10. The resulting bit string is the concatenation of S, E, and F.

For 5, this operates:

• In step 1, 5 is not negative, so S is set to 0.
• In step 2, e is set to 0.
• In step 3:
  • 5 is greater than 2, so e is increased to 1 and x is changed to 2.5.
  • 2.5 is greater than 2, so e is increaed to 2, and x is changed to 1.25.
  • 1.25 is not greater than 2, so the loop in step 3 stops.
• In step 4, 1.25 is not less than 1, so the loop in step 4 does not start.
• In step 5, f is set to 2²³•1.25 = 10,485,760 = A00000₁₆.
• In step 6, f is not greater than or equal to 2²⁴, so nothing is done.
• In step 7, e is not greater than 127, so nothing is done.
• In step 8, f is not less than 2²³, so nothing is done.
• In step 9, E is set to the eight bits resulting from encoding 127+2 in binary, which is the string 10000001, and F is set to the result of encoding 10,485,760 − 2²³ in 23 bits in binary, which is 01000000000000000000000.
• In step 10, the result is the concatenation of 0, 10000001, and 01000000000000000000000, making
  01000000101000000000000000000000.

When the bit string 01000000101000000000000000000000 is interpreted as an int, the result is 1,084,227,584.

We can also reverse this:

In hexadecimal, 1,084,227,584 is 40A00000. In 32-bit binary, this is 0 10000001 01000000000000000000000. I inserted spaces to show where we separate the number into parts due to the floating-point encoding scheme.

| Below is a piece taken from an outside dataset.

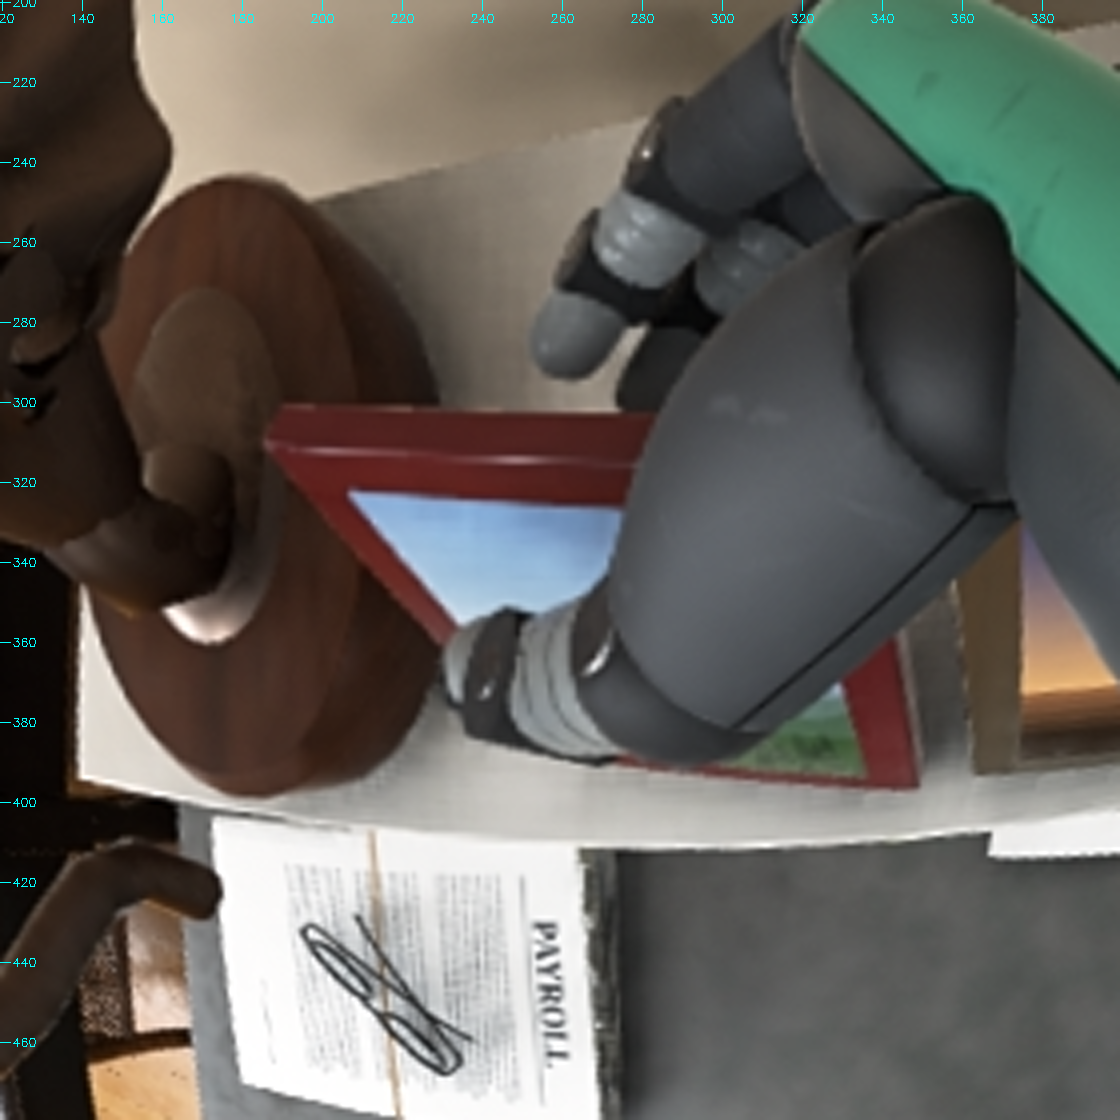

The first bit, 0, means positive. The next eight bits, 10000001, are an encoding of the exponent (and one bit of the significand, a leading 1). As a binary numeral, they would be the number 129. The floating-exponent exponent is this number minus 127, so it is 2. The last 23 bits are the last 23 bits of the significand. Together with the leading 1 bit, they represent binary 1.01000000000000000000000, which is 1.25 in decimal. Thus, the floating-point number represented is + 2² • 1.25, which is 5.

Similarly, 1,075,838,976 is hexadecimal 40200000, binary 0 10000000 01000000000000000000000, which differs only in that the exponent field is binary 10000000, decimal 128, so it represents the exponent 1. The floating-point number represented is + 2¹ • 1.25, which is 2.5.